Physical Chemistry> ATOMIC STRUCTURE...

an electron is a hydrogen atom in its ground state absorbs 1.50 times as much energy as the minimum required for its escape from the atom.what is the wavelength of emitted electron?A)4.70 ANGSTROMB)4.70 NANOMETERC)9.4 ANGSTROMD)9.40 NANOMETER

DEEPANKAR TULSIANI , 15 Years ago

Grade 12

7 Answers

askiitian.expert- chandra sekhar

Last Activity: 15 Years ago

Hi Deepankar, Energy required for the electron to escape is 13.6 eV Excess energy that electron have is 0.5*13.6=6.8 eV 6.8 * 1.6 *10^-19 J = h c/wavelength but the answers are not matching... there might may be some mistake... check it out

nishchith

Last Activity: 9 Years ago

excess energy = 6.8 eV = 6.8 * 1.6 * 10^-19 J = 1.09 * 10^-18 J

h/mc = wavelength

here it can also be written as wavelength = h/sqrt(2mKE)

where h = 6.626 * 10^-34

m = 9.1 * 10^-31 kg

KE = eV = 1.09 * 10^-18 J

so substitute these answers and the right answer is 4.7 angstrom.

nishchith

Last Activity: 9 Years ago

excess energy = 6.8 eV = 6.8 * 1.6 * 10^-19 J = 1.09 * 10^-18 J

h/mc = wavelength

here it can also be written as wavelength = h/sqrt(2mKE)

where h = 6.626 * 10^-34

m = 9.1 * 10^-31 kg

KE = eV = 1.09 * 10^-18 J

so substitute these answers and the right answer is 4.7 angstrom.

Heet Surana

Last Activity: 8 Years ago

Energy required for the electron to escape is 13.6 eV Excess energy that electron have is 0.5*13.6=6.8 eV 6.8 * 1.6 *10^-19 J = h c/wavelength but the answers are not matching... there might may be some mistake... check it out

Ankit

Last Activity: 6 Years ago

Excess energy = 13.6×.5 =6.8And lambda = square root of 150 / V A° where V is the potential difference supplied to electron So lambda = square.

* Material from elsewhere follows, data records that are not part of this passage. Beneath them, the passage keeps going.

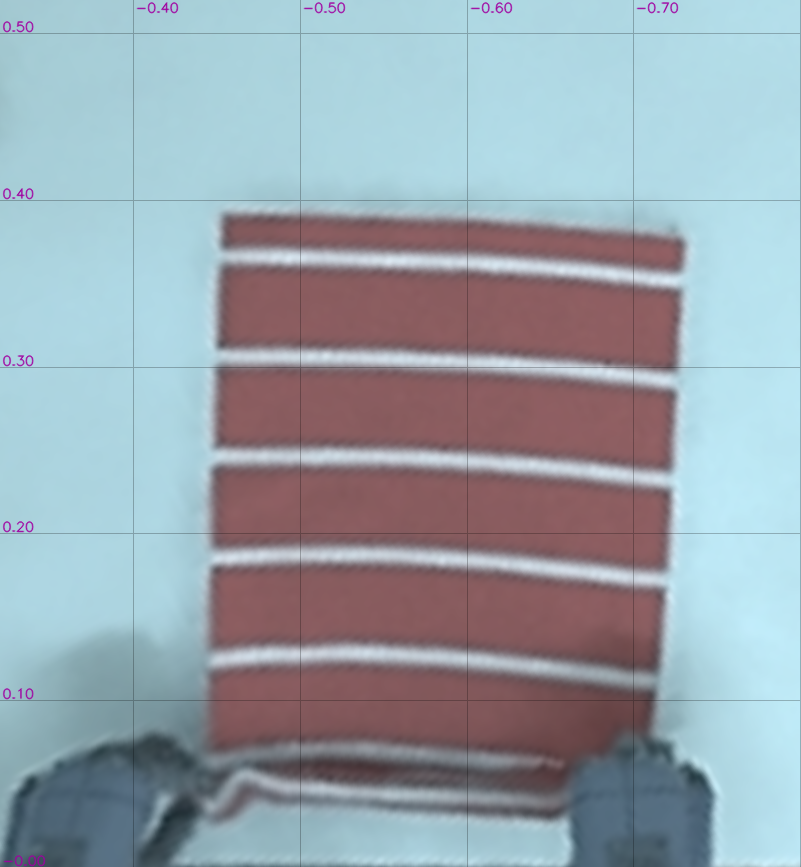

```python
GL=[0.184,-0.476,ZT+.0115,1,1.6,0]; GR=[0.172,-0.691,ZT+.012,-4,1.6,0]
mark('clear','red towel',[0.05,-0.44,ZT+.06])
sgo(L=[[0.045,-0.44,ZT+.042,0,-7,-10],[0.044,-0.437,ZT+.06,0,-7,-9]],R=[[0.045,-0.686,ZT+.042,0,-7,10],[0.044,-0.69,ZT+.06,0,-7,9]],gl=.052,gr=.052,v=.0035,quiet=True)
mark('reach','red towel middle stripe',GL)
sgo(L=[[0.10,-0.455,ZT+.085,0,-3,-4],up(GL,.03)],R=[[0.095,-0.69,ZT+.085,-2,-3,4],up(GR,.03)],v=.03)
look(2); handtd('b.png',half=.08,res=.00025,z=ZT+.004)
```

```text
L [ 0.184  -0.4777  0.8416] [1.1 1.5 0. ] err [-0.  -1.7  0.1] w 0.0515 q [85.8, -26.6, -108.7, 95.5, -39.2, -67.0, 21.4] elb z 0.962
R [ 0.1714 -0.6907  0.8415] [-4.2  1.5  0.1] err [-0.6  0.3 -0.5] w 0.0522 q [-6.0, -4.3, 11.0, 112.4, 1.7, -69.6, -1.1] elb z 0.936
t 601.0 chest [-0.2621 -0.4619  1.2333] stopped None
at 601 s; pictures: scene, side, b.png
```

Rt 150/6.8 that gives lambda = 4.71 A°

Alankrita Singh

Last Activity: 6 Years ago

wavelength=12.27A°/√V

So V=13.6×1.5×1.6×10^-19

Wavelength=4.7A° .........................................................

ankit singh

Last Activity: 4 Years ago

he energy given to electron is 13.6×1.5 = 20.4eV. So the kinetic energy of emitted electron is = 20.4-13.6 = 6.8eV. The wavelength of wave associated with electron moving with kinetic energy N eV is, (12.27) / (N^1/2) angstrom. 12.27/ (6.8)^1/2 = 4.7 angstrom.